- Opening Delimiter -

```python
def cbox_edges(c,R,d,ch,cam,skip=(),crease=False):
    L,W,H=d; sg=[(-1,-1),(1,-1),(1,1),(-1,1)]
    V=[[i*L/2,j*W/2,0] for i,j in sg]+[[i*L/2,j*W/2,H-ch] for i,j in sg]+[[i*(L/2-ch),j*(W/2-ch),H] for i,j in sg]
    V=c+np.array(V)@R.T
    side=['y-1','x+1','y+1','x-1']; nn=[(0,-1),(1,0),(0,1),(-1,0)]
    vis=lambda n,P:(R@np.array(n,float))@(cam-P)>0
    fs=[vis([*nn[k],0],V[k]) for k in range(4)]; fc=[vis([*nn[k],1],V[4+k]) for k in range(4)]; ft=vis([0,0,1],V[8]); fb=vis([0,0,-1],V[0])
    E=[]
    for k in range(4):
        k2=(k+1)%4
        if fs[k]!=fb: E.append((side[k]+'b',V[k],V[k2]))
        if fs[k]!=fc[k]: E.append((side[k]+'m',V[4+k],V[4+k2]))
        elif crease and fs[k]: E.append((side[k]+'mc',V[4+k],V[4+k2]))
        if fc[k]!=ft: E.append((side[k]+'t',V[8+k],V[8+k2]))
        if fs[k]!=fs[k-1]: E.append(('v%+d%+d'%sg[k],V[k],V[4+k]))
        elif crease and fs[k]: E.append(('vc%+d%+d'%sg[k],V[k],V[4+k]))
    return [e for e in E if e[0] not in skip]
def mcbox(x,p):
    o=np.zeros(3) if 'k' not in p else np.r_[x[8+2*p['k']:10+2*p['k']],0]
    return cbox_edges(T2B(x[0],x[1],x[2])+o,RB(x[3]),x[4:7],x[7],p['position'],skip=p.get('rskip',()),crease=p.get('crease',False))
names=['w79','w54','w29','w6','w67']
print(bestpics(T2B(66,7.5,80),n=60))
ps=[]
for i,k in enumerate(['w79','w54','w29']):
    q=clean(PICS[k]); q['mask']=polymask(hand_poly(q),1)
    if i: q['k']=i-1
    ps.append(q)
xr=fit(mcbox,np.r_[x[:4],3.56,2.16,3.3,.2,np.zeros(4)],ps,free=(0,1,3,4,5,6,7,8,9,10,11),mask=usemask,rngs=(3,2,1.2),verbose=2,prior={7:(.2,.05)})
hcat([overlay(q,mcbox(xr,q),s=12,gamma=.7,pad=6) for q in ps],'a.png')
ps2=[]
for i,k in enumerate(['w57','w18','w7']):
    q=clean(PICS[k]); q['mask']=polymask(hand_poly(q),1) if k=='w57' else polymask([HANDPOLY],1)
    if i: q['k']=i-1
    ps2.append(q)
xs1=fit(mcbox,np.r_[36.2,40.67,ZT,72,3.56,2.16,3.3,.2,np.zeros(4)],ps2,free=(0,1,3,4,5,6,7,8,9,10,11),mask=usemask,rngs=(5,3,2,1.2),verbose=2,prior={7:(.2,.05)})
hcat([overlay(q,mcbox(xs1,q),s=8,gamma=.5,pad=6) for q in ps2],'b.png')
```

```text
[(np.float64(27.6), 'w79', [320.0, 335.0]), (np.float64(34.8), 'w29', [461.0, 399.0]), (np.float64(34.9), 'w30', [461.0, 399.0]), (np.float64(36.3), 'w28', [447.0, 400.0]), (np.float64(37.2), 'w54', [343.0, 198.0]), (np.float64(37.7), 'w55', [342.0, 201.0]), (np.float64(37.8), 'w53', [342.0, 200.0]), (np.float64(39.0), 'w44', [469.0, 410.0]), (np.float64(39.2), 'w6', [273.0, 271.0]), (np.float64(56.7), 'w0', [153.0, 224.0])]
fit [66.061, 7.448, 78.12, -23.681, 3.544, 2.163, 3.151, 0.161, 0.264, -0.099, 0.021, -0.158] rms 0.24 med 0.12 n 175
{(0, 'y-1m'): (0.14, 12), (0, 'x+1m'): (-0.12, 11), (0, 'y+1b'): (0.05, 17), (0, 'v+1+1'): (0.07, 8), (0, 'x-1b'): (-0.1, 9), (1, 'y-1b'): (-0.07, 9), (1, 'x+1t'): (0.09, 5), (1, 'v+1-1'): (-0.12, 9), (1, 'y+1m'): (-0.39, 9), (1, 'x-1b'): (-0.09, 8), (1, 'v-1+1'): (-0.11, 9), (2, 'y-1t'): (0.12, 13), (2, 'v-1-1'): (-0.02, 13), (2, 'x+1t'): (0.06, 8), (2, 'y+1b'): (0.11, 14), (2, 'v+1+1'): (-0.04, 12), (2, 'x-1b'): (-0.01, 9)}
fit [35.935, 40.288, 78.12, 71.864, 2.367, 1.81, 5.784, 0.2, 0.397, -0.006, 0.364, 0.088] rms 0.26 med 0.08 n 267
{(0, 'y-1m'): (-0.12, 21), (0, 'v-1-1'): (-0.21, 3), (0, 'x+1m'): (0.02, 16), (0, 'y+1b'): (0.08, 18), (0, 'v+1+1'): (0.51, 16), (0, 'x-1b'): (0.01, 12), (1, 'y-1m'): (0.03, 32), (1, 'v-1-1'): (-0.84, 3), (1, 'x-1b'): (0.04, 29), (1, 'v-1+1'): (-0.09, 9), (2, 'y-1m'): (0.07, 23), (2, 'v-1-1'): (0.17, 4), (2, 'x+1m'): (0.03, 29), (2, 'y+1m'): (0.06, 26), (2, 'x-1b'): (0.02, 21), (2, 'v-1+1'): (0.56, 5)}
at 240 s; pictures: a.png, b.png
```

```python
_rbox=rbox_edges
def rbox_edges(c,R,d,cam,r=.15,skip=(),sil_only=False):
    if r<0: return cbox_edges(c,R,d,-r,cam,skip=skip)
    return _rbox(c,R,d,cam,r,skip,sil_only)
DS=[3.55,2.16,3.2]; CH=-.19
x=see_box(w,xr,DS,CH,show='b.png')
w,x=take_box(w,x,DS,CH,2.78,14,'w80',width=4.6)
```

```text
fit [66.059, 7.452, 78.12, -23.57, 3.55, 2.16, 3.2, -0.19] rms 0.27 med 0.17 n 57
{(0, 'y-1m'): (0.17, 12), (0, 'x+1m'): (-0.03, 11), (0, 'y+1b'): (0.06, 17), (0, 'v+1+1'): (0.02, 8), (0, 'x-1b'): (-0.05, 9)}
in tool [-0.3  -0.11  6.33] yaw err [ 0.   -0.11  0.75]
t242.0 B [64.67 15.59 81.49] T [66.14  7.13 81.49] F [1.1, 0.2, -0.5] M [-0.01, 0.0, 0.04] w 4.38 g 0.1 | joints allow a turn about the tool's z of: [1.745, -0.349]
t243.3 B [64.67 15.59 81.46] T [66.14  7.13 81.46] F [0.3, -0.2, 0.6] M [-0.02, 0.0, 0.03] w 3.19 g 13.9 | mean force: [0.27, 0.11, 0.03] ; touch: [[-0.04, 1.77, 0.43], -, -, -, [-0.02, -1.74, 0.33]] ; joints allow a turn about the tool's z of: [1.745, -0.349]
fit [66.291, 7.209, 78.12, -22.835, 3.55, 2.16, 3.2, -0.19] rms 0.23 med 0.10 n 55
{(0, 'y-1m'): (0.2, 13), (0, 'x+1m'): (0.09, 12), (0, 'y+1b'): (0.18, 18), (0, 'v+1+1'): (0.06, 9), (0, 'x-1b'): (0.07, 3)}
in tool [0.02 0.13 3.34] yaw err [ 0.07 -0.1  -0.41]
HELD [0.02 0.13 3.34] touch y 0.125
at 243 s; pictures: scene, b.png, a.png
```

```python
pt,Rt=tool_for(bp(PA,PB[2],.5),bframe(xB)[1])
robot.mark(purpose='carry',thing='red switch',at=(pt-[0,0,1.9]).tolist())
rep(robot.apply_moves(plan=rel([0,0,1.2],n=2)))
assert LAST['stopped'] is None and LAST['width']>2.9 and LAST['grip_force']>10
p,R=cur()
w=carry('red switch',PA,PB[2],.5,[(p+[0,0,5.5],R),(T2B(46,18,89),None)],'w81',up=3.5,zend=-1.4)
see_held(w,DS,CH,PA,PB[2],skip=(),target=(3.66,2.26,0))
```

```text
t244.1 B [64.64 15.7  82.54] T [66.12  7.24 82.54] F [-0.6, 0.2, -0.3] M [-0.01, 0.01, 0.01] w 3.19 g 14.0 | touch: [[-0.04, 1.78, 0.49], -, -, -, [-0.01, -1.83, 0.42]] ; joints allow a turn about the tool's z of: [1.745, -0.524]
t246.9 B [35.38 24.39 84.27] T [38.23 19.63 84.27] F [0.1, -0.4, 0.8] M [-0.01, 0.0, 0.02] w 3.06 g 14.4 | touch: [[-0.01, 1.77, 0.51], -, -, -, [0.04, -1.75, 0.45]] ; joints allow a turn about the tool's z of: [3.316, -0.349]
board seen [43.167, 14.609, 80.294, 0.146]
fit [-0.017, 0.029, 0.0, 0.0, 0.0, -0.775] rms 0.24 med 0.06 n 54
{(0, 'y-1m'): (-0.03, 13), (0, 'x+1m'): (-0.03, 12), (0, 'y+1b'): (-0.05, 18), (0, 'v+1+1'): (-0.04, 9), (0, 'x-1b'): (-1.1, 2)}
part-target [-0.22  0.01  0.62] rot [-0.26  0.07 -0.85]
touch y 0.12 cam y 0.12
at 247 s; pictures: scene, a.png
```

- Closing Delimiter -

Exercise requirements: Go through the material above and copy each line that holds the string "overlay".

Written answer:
hcat([overlay(q,mcbox(xr,q),s=12,gamma=.7,pad=6) for q in ps],'a.png')
hcat([overlay(q,mcbox(xs1,q),s=8,gamma=.5,pad=6) for q in ps2],'b.png')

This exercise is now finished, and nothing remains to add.